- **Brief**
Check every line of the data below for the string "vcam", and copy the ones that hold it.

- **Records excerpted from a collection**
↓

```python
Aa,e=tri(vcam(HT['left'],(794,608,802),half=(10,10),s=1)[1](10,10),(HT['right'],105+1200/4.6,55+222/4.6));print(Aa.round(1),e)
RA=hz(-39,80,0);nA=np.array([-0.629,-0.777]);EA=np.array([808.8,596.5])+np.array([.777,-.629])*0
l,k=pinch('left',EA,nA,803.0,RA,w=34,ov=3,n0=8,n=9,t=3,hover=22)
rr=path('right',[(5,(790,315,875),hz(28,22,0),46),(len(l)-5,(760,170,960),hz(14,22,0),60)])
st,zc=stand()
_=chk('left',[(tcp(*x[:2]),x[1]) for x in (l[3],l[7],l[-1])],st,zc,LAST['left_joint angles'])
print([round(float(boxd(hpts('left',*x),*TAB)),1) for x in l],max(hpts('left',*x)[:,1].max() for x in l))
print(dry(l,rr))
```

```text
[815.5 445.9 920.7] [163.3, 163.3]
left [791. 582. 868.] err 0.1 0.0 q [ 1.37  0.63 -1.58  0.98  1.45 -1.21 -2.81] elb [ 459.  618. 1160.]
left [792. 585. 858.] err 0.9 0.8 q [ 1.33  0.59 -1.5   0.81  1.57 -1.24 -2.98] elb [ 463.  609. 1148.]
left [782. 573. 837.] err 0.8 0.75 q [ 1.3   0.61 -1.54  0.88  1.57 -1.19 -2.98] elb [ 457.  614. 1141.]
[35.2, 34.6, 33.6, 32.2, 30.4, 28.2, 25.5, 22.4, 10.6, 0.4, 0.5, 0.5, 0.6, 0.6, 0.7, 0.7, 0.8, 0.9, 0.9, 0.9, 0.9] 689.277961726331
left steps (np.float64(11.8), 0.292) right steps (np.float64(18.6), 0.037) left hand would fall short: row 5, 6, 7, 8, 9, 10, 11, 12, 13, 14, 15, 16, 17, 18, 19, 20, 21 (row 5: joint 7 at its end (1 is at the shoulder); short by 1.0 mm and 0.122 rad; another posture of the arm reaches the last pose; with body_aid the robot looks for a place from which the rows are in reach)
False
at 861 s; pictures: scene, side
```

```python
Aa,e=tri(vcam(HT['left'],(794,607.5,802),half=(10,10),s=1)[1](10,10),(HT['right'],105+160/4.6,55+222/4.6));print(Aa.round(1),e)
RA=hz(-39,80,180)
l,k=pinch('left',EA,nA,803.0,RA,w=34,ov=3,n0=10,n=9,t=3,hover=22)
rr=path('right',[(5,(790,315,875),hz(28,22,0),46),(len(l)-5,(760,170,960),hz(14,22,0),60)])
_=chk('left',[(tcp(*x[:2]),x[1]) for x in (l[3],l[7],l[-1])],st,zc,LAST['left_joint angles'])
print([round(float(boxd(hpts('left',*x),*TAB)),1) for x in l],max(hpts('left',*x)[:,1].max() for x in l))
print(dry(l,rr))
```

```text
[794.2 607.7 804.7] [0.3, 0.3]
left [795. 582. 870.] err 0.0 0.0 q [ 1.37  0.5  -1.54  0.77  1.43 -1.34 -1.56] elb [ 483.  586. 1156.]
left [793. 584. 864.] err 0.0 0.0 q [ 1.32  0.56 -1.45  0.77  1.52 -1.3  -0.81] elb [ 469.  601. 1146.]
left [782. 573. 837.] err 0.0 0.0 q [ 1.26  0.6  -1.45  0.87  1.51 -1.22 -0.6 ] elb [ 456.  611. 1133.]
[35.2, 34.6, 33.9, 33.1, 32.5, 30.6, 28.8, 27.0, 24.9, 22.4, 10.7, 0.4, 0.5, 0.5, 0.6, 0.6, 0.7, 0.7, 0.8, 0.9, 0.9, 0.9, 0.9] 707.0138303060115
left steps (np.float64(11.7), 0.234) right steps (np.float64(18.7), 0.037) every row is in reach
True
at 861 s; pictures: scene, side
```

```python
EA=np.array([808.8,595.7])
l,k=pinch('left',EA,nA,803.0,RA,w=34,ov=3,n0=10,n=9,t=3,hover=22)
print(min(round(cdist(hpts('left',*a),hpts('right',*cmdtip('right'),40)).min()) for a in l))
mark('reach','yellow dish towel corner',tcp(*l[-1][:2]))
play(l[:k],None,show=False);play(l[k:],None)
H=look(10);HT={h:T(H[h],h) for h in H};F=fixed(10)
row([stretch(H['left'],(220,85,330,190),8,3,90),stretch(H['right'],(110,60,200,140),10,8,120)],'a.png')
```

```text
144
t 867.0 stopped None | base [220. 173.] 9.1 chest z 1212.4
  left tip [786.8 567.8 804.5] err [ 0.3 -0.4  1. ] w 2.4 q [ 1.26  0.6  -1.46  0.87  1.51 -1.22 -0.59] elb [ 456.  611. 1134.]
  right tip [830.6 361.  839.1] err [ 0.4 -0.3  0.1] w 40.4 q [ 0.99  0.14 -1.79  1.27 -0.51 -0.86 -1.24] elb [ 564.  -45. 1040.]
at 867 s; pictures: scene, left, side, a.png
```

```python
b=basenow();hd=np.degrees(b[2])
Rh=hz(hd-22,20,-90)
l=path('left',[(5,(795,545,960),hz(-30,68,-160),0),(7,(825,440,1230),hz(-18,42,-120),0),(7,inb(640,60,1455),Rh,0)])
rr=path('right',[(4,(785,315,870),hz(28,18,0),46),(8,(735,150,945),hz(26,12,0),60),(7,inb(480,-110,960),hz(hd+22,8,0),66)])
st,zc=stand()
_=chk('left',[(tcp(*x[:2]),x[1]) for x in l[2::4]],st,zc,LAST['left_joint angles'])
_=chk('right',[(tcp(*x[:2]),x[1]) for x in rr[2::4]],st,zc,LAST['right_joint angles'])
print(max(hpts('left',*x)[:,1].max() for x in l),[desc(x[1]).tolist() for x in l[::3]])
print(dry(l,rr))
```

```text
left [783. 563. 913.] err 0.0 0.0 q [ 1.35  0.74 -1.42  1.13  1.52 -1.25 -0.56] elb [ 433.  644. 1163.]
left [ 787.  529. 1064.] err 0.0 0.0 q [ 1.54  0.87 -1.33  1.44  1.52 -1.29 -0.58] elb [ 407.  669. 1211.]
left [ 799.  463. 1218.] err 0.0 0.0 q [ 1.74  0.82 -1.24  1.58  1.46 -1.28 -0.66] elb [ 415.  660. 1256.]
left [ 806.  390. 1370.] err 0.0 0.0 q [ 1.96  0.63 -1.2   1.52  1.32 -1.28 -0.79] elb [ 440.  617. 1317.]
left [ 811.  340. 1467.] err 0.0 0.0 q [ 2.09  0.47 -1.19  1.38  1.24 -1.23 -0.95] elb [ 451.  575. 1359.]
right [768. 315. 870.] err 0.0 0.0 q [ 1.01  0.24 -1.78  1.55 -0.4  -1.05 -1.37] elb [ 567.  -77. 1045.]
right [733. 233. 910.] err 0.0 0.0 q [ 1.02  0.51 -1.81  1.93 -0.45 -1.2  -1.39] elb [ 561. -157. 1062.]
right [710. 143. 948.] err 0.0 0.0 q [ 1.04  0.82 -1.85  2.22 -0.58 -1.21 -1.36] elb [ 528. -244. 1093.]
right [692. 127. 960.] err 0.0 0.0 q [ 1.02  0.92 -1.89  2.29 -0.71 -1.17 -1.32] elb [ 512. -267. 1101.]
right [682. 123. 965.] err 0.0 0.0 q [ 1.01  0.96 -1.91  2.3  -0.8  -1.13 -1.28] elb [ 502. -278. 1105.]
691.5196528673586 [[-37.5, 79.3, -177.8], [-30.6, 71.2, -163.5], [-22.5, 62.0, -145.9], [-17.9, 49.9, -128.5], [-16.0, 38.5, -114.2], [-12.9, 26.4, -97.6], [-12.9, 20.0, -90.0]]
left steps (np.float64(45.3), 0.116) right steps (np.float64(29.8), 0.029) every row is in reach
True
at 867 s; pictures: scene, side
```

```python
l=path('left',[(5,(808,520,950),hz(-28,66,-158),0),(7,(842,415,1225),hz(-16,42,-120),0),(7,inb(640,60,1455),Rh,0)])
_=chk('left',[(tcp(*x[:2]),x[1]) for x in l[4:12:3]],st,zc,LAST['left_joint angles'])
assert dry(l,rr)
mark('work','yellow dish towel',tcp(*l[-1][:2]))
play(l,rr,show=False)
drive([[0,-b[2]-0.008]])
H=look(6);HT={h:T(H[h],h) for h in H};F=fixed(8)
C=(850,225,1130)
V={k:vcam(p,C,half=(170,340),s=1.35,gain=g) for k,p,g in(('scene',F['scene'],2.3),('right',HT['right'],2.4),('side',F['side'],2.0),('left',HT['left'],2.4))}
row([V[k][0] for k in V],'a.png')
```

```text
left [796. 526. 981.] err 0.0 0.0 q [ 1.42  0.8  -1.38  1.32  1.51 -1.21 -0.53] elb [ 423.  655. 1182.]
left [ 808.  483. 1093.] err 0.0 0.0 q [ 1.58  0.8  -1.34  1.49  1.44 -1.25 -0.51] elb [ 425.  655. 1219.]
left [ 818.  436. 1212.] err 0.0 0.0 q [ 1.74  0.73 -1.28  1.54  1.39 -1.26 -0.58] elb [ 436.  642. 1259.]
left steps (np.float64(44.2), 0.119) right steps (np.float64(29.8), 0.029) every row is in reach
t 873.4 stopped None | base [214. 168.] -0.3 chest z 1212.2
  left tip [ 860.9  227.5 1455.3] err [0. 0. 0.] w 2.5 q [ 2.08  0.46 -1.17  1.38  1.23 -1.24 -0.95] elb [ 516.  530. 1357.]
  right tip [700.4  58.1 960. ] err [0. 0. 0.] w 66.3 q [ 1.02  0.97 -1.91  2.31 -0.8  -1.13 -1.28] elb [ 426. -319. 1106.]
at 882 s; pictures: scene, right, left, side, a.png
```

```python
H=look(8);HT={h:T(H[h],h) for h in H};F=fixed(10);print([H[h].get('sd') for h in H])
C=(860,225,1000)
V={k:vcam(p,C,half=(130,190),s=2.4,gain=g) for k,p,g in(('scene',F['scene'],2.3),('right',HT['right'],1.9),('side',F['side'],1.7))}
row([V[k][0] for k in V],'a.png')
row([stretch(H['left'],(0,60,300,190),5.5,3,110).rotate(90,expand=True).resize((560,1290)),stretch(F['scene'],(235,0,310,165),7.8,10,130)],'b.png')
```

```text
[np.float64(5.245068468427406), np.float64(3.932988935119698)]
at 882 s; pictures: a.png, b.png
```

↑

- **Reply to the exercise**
Aa,e=tri(vcam(HT['left'],(794,608,802),half=(10,10),s=1)[1](10,10),(HT['right'],105+1200/4.6,55+222/4.6));print(Aa.round(1),e)
Aa,e=tri(vcam(HT['left'],(794,607.5,802),half=(10,10),s=1)[1](10,10),(HT['right'],105+160/4.6,55+222/4.6));print(Aa.round(1),e)
V={k:vcam(p,C,half=(170,340),s=1.35,gain=g) for k,p,g in(('scene',F['scene'],2.3),('right',HT['right'],2.4),('side',F['side'],2.0),('left',HT['left'],2.4))}
V={k:vcam(p,C,half=(130,190),s=2.4,gain=g) for k,p,g in(('scene',F['scene'],2.3),('right',HT['right'],1.9),('side',F['side'],1.7))}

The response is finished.